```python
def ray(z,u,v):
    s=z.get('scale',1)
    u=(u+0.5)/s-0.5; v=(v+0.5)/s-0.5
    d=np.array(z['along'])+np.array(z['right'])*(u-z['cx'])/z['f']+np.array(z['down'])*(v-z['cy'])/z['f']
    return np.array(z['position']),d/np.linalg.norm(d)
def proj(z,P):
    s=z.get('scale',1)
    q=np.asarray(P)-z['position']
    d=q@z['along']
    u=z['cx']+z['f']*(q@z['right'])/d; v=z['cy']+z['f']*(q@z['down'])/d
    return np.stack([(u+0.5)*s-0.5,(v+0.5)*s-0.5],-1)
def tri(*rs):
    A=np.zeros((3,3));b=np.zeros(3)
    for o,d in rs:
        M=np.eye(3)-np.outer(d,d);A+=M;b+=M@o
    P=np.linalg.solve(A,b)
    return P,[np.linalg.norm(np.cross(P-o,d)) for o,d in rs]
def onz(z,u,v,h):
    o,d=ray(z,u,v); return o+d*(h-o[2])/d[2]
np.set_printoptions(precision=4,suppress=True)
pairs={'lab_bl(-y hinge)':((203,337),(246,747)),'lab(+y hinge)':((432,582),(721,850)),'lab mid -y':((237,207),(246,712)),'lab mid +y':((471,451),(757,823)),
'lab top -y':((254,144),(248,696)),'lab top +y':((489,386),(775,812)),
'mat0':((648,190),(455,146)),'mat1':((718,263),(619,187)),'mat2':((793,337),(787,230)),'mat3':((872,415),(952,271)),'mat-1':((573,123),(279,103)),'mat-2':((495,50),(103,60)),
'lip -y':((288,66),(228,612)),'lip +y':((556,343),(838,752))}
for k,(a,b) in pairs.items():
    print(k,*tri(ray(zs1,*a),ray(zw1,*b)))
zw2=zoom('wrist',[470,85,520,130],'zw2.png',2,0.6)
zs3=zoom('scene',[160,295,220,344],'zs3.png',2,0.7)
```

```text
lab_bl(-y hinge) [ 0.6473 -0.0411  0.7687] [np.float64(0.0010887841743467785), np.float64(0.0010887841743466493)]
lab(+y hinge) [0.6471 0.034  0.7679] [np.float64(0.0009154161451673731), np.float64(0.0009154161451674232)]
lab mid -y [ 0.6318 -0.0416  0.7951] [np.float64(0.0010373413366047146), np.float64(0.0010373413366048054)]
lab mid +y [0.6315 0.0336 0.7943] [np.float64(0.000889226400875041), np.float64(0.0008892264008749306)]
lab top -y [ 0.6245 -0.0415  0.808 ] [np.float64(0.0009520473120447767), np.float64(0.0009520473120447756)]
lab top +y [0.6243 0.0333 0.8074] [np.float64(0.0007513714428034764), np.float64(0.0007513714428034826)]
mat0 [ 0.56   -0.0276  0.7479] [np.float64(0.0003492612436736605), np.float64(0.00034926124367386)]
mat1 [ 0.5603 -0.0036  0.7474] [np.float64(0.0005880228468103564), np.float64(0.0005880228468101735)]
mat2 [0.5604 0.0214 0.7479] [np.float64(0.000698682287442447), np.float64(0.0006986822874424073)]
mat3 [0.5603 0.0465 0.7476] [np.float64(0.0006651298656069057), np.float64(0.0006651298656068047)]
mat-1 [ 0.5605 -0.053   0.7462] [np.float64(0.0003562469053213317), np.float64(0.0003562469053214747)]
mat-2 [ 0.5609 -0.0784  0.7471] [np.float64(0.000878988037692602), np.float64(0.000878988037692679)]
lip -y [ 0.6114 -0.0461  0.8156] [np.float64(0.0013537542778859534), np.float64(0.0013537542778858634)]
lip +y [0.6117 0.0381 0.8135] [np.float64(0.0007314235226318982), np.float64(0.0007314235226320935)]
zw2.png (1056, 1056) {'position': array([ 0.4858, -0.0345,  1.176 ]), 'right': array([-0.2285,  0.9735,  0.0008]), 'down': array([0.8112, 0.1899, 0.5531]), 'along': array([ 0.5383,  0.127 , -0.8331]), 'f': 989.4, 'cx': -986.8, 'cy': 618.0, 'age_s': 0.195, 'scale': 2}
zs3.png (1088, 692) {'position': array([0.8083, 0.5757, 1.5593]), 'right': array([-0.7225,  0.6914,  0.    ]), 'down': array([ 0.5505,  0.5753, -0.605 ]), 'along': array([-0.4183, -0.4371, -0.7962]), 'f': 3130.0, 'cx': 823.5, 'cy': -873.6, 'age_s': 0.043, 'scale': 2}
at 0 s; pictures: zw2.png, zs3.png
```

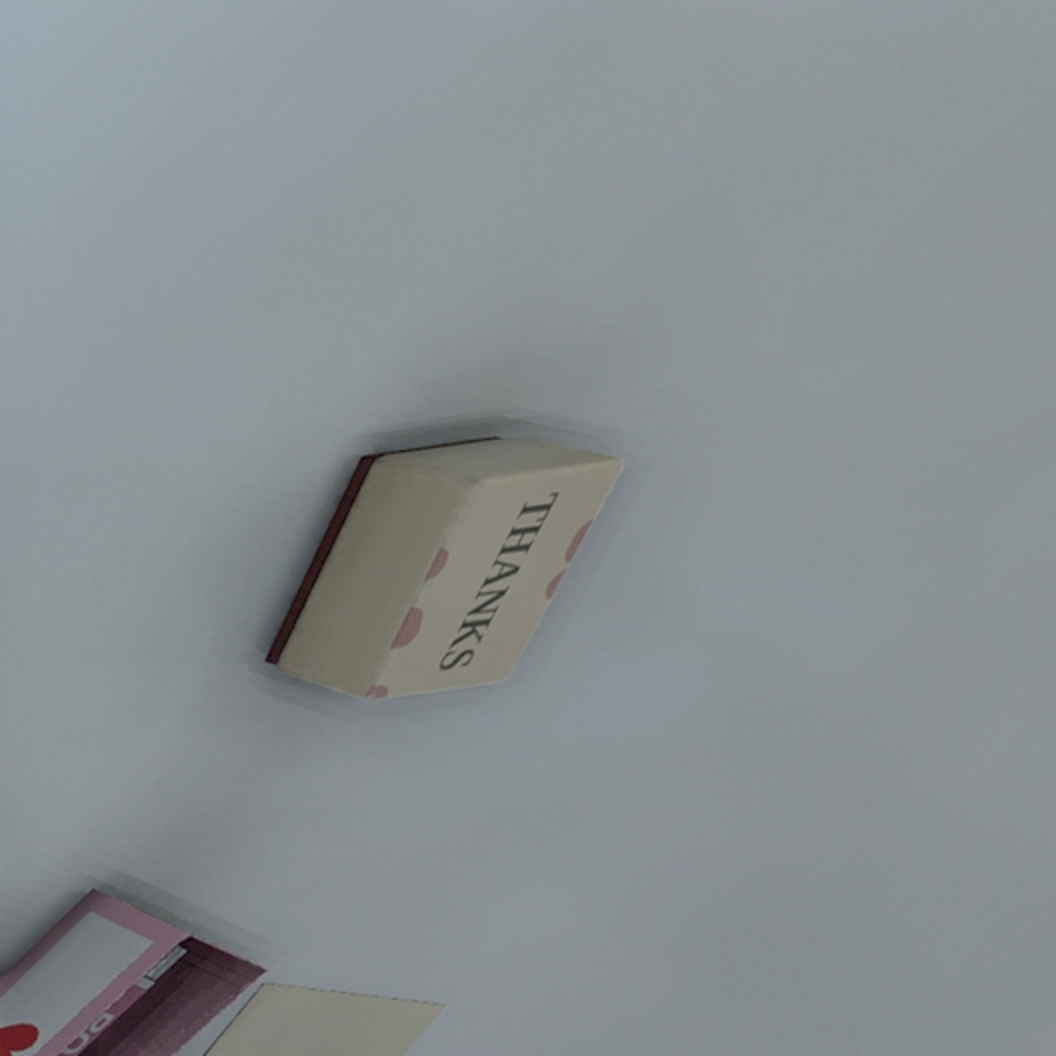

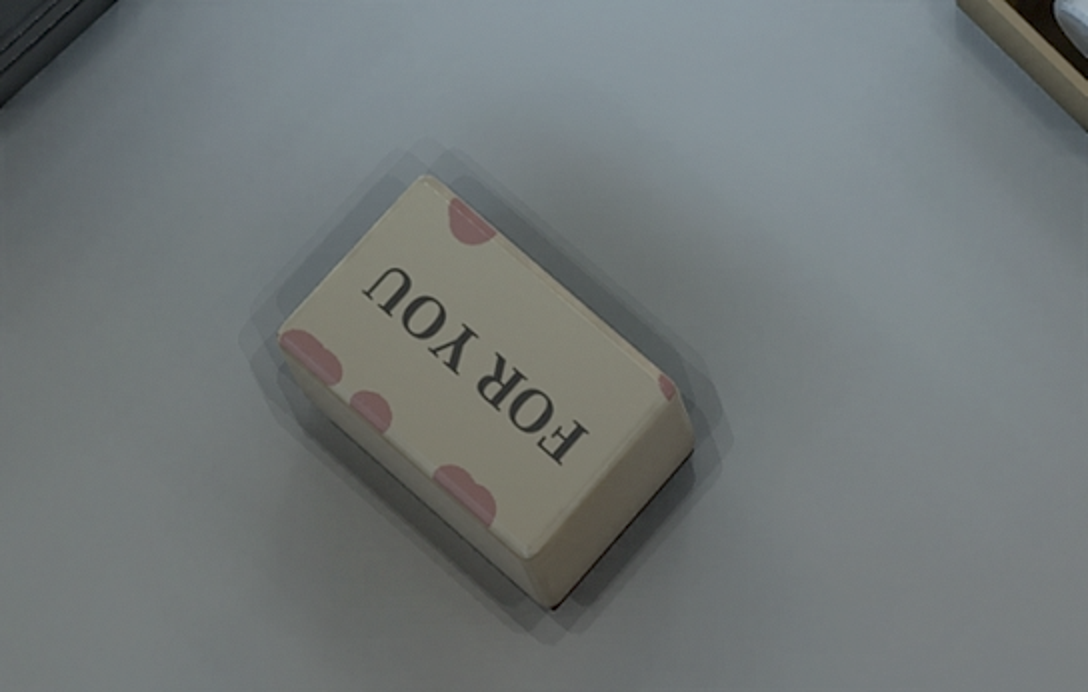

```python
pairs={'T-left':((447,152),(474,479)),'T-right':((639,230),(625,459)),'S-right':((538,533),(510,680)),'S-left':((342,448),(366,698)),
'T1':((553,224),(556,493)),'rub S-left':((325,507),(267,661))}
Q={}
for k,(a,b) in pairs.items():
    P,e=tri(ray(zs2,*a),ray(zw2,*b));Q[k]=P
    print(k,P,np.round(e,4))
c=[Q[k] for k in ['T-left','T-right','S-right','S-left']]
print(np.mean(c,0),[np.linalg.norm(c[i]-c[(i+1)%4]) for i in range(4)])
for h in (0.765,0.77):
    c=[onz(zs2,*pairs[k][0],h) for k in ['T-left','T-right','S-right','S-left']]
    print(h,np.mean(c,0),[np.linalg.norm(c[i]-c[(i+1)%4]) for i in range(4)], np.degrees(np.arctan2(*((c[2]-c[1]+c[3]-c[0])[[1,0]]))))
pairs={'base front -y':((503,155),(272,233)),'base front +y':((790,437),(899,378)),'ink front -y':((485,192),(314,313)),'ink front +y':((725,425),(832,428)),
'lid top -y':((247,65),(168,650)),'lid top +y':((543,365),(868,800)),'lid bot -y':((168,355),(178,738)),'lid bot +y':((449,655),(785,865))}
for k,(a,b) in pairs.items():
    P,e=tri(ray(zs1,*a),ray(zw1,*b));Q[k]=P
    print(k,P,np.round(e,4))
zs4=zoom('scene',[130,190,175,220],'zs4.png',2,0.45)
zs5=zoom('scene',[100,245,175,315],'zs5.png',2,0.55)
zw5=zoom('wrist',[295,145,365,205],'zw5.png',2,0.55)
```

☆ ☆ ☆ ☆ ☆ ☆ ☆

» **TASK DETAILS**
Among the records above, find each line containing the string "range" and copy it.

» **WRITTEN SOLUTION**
print(np.mean(c,0),[np.linalg.norm(c[i]-c[(i+1)%4]) for i in range(4)])
    print(h,np.mean(c,0),[np.linalg.norm(c[i]-c[(i+1)%4]) for i in range(4)], np.degrees(np.arctan2(*((c[2]-c[1]+c[3]-c[0])[[1,0]]))))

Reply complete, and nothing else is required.